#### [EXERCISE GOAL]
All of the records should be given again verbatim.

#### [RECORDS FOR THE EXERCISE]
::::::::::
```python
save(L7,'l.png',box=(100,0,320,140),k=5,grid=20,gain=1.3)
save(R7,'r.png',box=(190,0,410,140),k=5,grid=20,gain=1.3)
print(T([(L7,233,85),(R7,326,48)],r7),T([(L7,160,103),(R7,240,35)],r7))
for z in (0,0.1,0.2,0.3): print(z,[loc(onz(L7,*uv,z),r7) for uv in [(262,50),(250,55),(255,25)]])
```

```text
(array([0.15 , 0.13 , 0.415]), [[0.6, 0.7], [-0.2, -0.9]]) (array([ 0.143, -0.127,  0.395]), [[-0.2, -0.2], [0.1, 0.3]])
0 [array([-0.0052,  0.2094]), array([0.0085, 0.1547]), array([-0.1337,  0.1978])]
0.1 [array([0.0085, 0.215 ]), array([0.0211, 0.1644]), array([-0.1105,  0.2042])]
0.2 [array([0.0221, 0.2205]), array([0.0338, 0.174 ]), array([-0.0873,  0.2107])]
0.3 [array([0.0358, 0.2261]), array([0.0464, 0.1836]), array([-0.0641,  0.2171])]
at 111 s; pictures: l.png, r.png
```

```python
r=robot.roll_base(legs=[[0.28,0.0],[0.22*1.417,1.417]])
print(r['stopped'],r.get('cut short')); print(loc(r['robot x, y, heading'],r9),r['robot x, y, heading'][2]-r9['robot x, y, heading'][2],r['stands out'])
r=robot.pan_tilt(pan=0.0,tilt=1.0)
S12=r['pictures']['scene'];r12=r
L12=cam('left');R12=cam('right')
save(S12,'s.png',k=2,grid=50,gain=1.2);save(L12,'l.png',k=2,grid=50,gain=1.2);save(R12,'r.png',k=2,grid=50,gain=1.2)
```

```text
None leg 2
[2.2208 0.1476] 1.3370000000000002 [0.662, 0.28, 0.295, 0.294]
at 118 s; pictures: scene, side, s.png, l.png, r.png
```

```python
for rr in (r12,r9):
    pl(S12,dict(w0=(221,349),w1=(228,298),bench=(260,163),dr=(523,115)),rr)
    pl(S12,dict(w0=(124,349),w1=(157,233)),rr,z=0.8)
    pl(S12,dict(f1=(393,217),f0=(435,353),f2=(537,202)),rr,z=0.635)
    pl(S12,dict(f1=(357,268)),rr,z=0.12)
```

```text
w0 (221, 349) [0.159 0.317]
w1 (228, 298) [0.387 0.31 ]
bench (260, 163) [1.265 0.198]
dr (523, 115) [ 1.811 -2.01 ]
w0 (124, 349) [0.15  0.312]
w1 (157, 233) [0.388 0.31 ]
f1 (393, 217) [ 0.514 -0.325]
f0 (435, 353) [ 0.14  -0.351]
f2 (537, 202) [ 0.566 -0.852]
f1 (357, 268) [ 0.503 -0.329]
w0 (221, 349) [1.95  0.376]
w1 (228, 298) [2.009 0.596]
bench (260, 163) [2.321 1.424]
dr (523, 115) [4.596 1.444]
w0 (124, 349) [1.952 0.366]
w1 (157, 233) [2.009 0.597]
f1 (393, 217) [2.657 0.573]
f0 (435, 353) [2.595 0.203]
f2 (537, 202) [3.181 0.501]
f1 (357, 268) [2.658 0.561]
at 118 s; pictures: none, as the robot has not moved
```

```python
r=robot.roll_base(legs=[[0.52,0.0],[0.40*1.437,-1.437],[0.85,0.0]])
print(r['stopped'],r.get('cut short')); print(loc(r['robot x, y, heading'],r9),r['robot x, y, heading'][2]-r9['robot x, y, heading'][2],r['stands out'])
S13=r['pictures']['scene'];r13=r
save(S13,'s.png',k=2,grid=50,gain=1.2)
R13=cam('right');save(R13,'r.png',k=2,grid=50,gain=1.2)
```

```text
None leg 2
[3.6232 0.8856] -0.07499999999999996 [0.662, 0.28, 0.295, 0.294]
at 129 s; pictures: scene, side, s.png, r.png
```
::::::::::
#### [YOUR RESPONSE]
```python
save(L7,'l.png',box=(100,0,320,140),k=5,grid=20,gain=1.3)
save(R7,'r.png',box=(190,0,410,140),k=5,grid=20,gain=1.3)
print(T([(L7,233,85),(R7,326,48)],r7),T([(L7,160,103),(R7,240,35)],r7))
for z in (0,0.1,0.2,0.3): print(z,[loc(onz(L7,*uv,z),r7) for uv in [(262,50),(250,55),(255,25)]])
```

```text
(array([0.15 , 0.13 , 0.415]), [[0.6, 0.7], [-0.2, -0.9]]) (array([ 0.143, -0.127,  0.395]), [[-0.2, -0.2], [0.1, 0.3]])
0 [array([-0.0052,  0.2094]), array([0.0085, 0.1547]), array([-0.1337,  0.1978])]
0.1 [array([0.0085, 0.215 ]), array([0.0211, 0.1644]), array([-0.1105,  0.2042])]
0.2 [array([0.0221, 0.2205]), array([0.0338, 0.174 ]), array([-0.0873,  0.2107])]
0.3 [array([0.0358, 0.2261]), array([0.0464, 0.1836]), array([-0.0641,  0.2171])]
at 111 s; pictures: l.png, r.png
```

```python
r=robot.roll_base(legs=[[0.28,0.0],[0.22*1.417,1.417]])
print(r['stopped'],r.get('cut short')); print(loc(r['robot x, y, heading'],r9),r['robot x, y, heading'][2]-r9['robot x, y, heading'][2],r['stands out'])
r=robot.pan_tilt(pan=0.0,tilt=1.0)
S12=r['pictures']['scene'];r12=r
L12=cam('left');R12=cam('right')
save(S12,'s.png',k=2,grid=50,gain=1.2);save(L12,'l.png',k=2,grid=50,gain=1.2);save(R12,'r.png',k=2,grid=50,gain=1.2)
```

```text
None leg 2
[2.2208 0.1476] 1.3370000000000002 [0.662, 0.28, 0.295, 0.294]
at 118 s; pictures: scene, side, s.png, l.png, r.png
```

```python
for rr in (r12,r9):
    pl(S12,dict(w0=(221,349),w1=(228,298),bench=(260,163),dr=(523,115)),rr)
    pl(S12,dict(w0=(124,349),w1=(157,233)),rr,z=0.8)
    pl(S12,dict(f1=(393,217),f0=(435,353),f2=(537,202)),rr,z=0.635)
    pl(S12,dict(f1=(357,268)),rr,z=0.12)
```

```text
w0 (221, 349) [0.159 0.317]
w1 (228, 298) [0.387 0.31 ]
bench (260, 163) [1.265 0.198]
dr (523, 115) [ 1.811 -2.01 ]
w0 (124, 349) [0.15  0.312]
w1 (157, 233) [0.388 0.31 ]
f1 (393, 217) [ 0.514 -0.325]
f0 (435, 353) [ 0.14  -0.351]
f2 (537, 202) [ 0.566 -0.852]
f1 (357, 268) [ 0.503 -0.329]
w0 (221, 349) [1.95  0.376]
w1 (228, 298) [2.009 0.596]
bench (260, 163) [2.321 1.424]
dr (523, 115) [4.596 1.444]
w0 (124, 349) [1.952 0.366]
w1 (157, 233) [2.009 0.597]
f1 (393, 217) [2.657 0.573]
f0 (435, 353) [2.595 0.203]
f2 (537, 202) [3.181 0.501]
f1 (357, 268) [2.658 0.561]
at 118 s; pictures: none, as the robot has not moved
```

```python
r=robot.roll_base(legs=[[0.52,0.0],[0.40*1.437,-1.437],[0.85,0.0]])
print(r['stopped'],r.get('cut short')); print(loc(r['robot x, y, heading'],r9),r['robot x, y, heading'][2]-r9['robot x, y, heading'][2],r['stands out'])
S13=r['pictures']['scene'];r13=r
save(S13,'s.png',k=2,grid=50,gain=1.2)
R13=cam('right');save(R13,'r.png',k=2,grid=50,gain=1.2)
```

```text
None leg 2
[3.6232 0.8856] -0.07499999999999996 [0.662, 0.28, 0.295, 0.294]
at 129 s; pictures: scene, side, s.png, r.png
```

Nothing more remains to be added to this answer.